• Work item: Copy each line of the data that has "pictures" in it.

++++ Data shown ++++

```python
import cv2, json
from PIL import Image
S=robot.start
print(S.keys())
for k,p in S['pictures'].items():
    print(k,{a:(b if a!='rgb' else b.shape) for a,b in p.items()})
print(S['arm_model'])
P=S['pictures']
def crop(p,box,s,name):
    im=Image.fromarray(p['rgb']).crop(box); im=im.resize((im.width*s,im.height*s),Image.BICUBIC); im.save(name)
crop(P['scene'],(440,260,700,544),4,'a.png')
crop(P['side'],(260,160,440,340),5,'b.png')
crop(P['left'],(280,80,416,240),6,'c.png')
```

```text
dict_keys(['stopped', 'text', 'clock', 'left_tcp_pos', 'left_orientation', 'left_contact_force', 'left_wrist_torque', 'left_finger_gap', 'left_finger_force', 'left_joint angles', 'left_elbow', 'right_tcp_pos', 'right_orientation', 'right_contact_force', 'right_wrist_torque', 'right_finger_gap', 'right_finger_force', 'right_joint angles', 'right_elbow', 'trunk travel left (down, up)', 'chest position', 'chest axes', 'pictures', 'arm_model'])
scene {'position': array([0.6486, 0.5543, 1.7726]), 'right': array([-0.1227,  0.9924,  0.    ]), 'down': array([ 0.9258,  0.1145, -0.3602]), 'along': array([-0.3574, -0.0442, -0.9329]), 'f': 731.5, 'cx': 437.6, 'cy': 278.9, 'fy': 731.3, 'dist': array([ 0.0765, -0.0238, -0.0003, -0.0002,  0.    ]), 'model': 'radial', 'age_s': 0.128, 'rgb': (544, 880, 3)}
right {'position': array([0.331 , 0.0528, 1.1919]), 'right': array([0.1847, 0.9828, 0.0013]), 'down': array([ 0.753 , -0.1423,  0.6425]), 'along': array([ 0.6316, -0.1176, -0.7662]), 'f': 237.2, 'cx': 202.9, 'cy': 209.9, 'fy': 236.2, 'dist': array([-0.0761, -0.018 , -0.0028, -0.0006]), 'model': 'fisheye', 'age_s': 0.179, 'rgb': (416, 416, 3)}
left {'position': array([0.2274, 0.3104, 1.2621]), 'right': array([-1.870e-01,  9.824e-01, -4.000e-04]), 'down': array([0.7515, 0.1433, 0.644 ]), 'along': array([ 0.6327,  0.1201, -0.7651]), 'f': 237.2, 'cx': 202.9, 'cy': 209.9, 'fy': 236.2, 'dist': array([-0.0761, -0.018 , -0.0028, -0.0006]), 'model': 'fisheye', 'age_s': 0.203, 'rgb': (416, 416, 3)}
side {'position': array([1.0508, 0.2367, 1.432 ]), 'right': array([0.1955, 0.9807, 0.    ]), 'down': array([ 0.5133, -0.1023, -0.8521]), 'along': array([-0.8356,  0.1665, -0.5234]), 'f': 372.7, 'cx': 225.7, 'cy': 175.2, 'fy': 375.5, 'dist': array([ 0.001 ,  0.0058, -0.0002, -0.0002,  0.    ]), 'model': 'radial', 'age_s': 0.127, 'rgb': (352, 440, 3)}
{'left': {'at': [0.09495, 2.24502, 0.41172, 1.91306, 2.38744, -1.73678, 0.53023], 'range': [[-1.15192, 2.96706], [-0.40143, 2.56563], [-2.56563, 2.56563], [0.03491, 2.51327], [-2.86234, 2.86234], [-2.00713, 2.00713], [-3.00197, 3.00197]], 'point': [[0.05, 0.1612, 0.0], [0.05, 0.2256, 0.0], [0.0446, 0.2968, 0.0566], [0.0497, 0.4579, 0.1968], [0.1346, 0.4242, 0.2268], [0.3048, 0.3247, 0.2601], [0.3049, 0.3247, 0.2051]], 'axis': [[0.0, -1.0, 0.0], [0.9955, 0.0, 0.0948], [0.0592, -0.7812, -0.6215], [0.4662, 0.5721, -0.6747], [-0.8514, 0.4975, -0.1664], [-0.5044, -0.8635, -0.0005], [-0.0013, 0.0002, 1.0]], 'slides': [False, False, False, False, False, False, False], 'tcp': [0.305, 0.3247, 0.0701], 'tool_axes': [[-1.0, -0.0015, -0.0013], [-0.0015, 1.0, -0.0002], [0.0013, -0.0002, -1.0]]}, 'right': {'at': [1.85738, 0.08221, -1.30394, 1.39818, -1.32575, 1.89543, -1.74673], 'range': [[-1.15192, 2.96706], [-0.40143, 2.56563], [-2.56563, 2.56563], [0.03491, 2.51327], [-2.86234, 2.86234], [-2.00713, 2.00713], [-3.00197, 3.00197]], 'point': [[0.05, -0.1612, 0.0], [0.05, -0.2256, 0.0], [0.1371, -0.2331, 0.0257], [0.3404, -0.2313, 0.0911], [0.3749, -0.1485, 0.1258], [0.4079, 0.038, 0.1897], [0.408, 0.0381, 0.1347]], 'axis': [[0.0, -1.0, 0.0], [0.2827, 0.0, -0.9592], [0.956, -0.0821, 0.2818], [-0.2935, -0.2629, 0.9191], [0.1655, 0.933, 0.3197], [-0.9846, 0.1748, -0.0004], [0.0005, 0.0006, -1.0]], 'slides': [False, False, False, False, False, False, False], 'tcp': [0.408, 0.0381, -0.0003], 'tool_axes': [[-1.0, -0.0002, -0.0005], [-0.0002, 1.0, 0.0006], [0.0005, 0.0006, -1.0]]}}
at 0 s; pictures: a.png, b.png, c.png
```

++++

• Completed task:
for k,p in S['pictures'].items():
P=S['pictures']
dict_keys(['stopped', 'text', 'clock', 'left_tcp_pos', 'left_orientation', 'left_contact_force', 'left_wrist_torque', 'left_finger_gap', 'left_finger_force', 'left_joint angles', 'left_elbow', 'right_tcp_pos', 'right_orientation', 'right_contact_force', 'right_wrist_torque', 'right_finger_gap', 'right_finger_force', 'right_joint angles', 'right_elbow', 'trunk travel left (down, up)', 'chest position', 'chest axes', 'pictures', 'arm_model'])
at 0 s; pictures: a.png, b.png, c.png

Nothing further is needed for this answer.